Bartholomay, 24, and Zhang, 20, claimed the silver medal in the January U.S. Figure Skating Championships in Boston after an outstanding long program that catapulted them from third. The pair, who have been skating together for 3½ years, claimed the bronze medal at U.S. Nationals the year before.
Some Olympic pairs teams have skated together for nearly a decade; Bartholomay and Zhang are still considered a new pairing. That is a bullish trend for the 2018 games.
One town over from Washington Crossing, Newtown, is the hometown of Hun School graduate Jamie Greubel. Always an elite athlete, Greubel competed in the heptathlon and pentathlon while at Cornell. She set several school records and an Ivy League outdoor meet record in 2006.
Greubel, 30, started bobsled in 2007. She switched from brakewoman to pilot during the 2010-11 winter. Nicknamed “Dragon,” Greubel’s team currently ranks third on the 2013-14 Women’s Bobsled World Cup team.
The pilot of the USA-2 bobsled, Greubel and her partner, Aja Evans, won bronze on Wednesday. Only the Canadian team of Kaillie Humphries and Heather Moyse (gold) and the United States’ Elana Meyers and Lauryn Williams (silver) finished ahead of them.
Doylestown native and South Hunterdon graduate Kyle Tress competed in the men’s skeleton heats on Feb. 14 and 15. Tress finished in 21st place.
Skeleton, re-added back to the Winter Games in 2002 after a 54-year absence, is similar to luge. In skeleton, sliders sled down on their stomach face first; lugers sled down on their back feet first.

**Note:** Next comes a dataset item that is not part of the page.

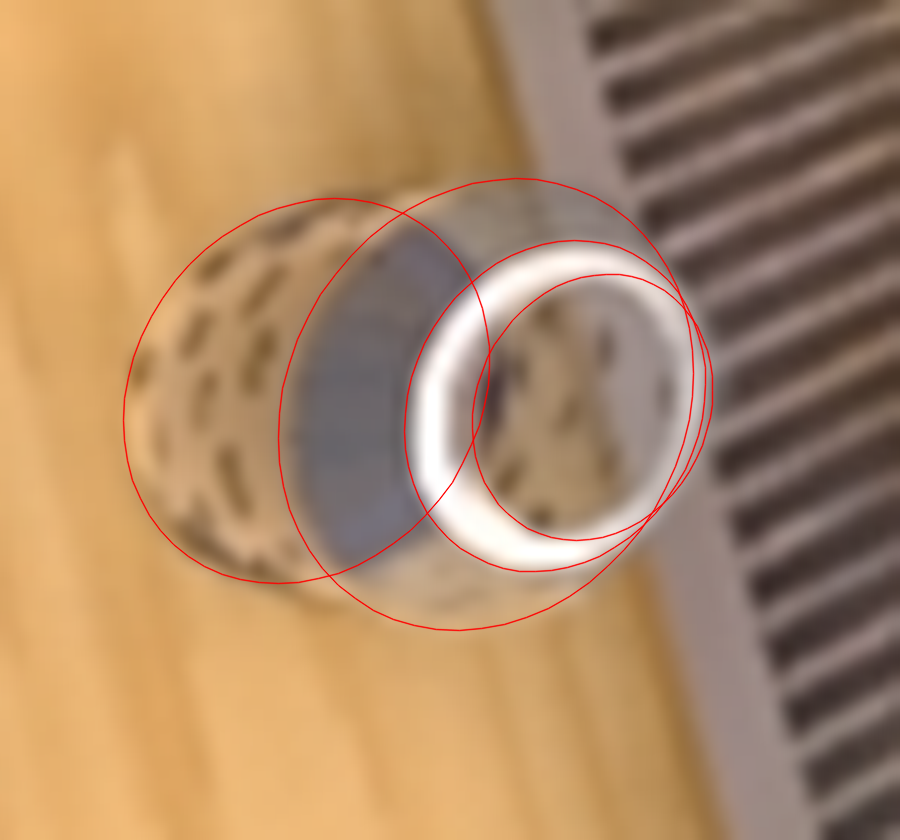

Tress, 32, started skeleton in 2002. He is a long-time member of the U.S. National team. In 2011, Tress claimed a bronze medal at the 2011 national championships. A resident of Ewing, N.J., Tress is a self-taught software and web developer who has also appeared as an extra in several films and TV shows.
Thursday, Feb. 6 was Chris Creveling Day at Palisades High School, and for good reason. Short track speed skater Creveling, a Pirate, Class of 2005, competed in multiple events in Sochi.

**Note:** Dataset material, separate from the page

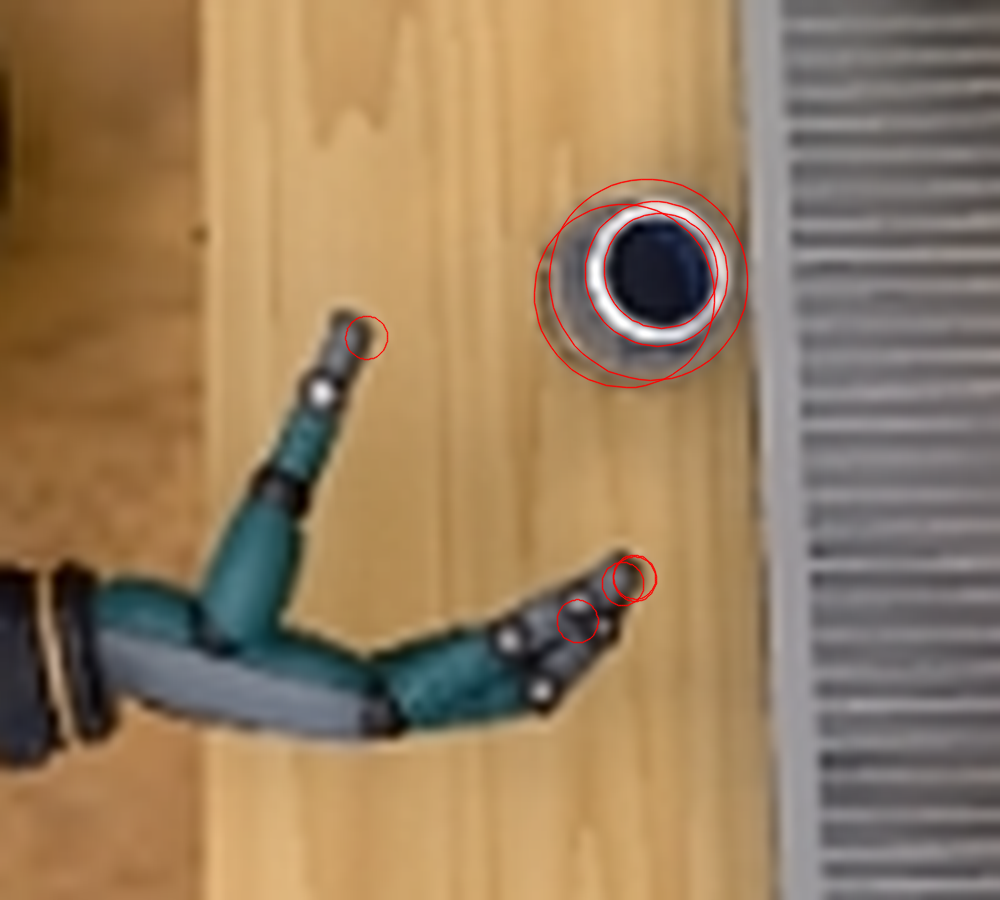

Competition for Creveling, 27, started on Feb. 10 when he finished fourth in his six-man heat in the 1,500 meters. Three days later, Creveling finished second in his six-man heat in the 1,000 meters, guaranteeing an advancement to the 1,000-meter quarterfinals on Feb. 15. Creveling ultimately finished 10th, barely .6 seconds behind gold medalist Viktor Ahn.

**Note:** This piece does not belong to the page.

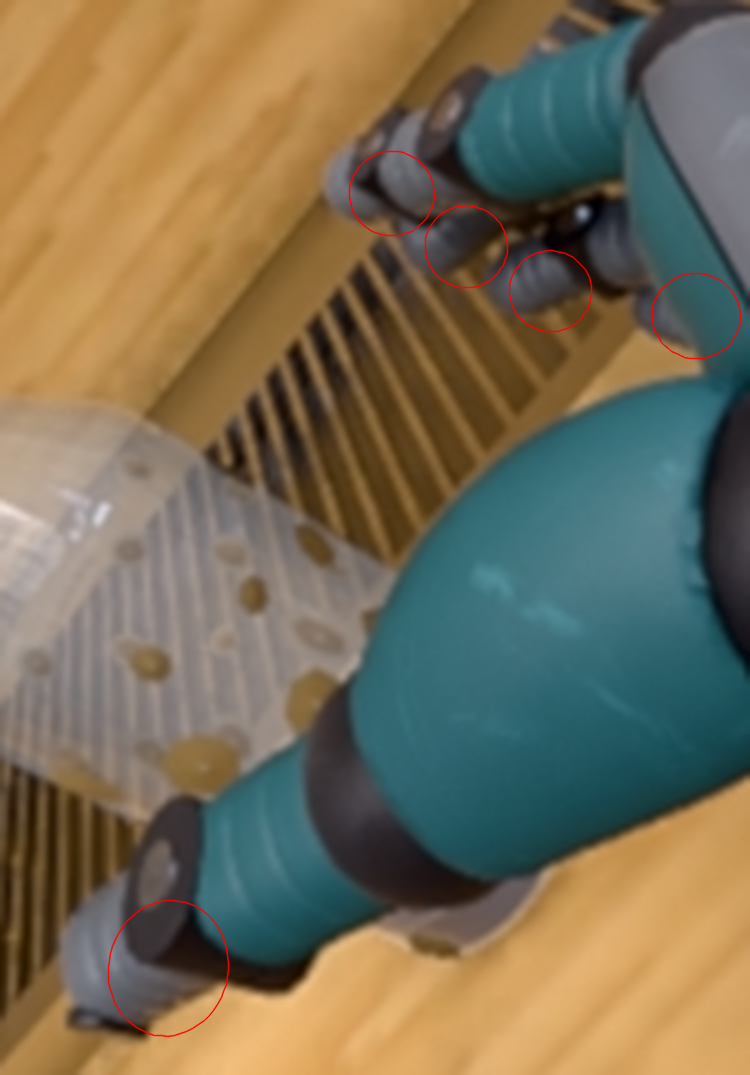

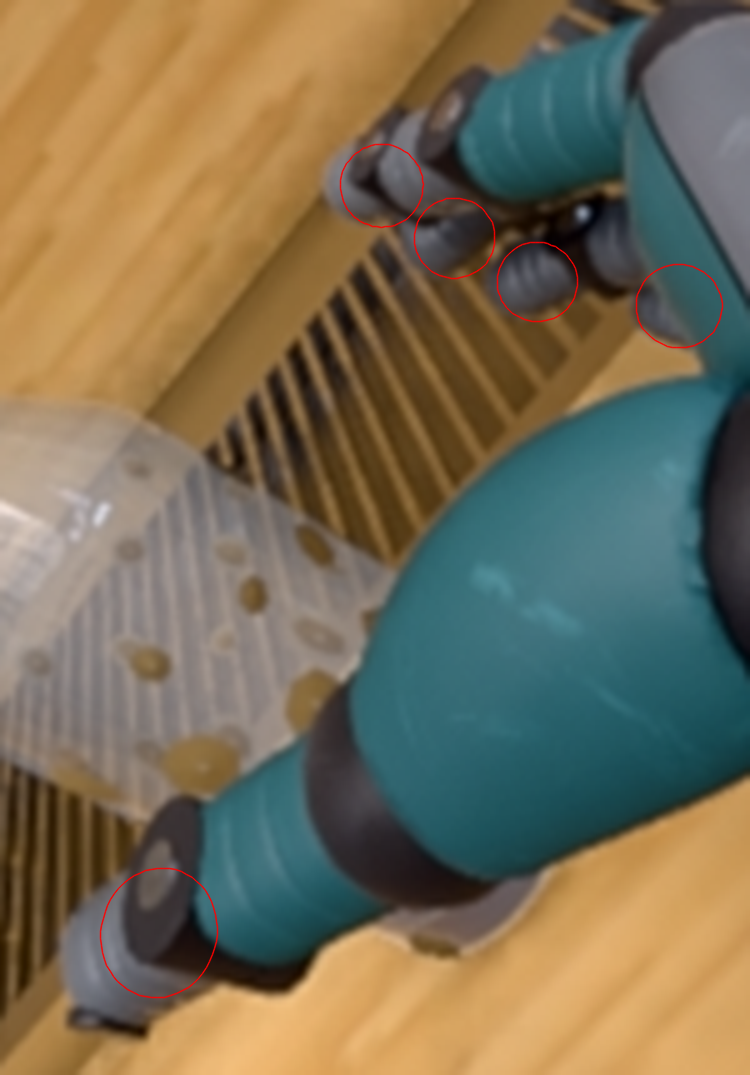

Also on Feb. 13, Creveling and his 5,000-meter U.S. teammates went through the longest two minutes of their skating lives. South Korean skater Ho-Suk Lee interfered with American Eddy Alvarez, and Creveling’s teammate, during the relay. The U.S. finished fourth in its heat, one spot behind the South Koreans.
But because the judges ruled interference, the U.S. team was bumped to third and given a chance to skate in the 5,000-meter finals on Feb. 21.
Creveling first gained notice as an in-line skater, training in Frenchtown, N.J. His family owned the Frenchtown Roller Rink, which became a mecca for elite in-line skaters. Creveling won a gold medal at the 2004 World Championships, but switched to short track in order to qualify for the Olympics.
The Palisades product set the U.S. 1,000-meter record this past January. He currently lives and trains full time in Utah.
Another Frenchtown trainee, Flemington’s Kyle Carr, also made the trek to Sochi. Like his long-time friend Creveling, Carr is a member of the U.S. 5,000-meter relay short track speed skating team. Carr had yet to compete as of press time.
Carr, 27, left Governor Mifflin High School at the end of his junior year and moved to the U.S. speed skating development program at Northern Michigan University.
Sochi is the end of a great redemption story for Carr. In 2005, he won a gold medal in the 5,000-meter relay and then suffered a horrible ankle break shortly before the U.S. Olympic Trials. In 2010, he missed making the Olympic team by a fraction of a second.
Other than Greubel, no one else had brought back a medal as of press time, but as Creveling tweeted on Feb. 6, “Sochi, we’re here!” In the end, that may be victory enough.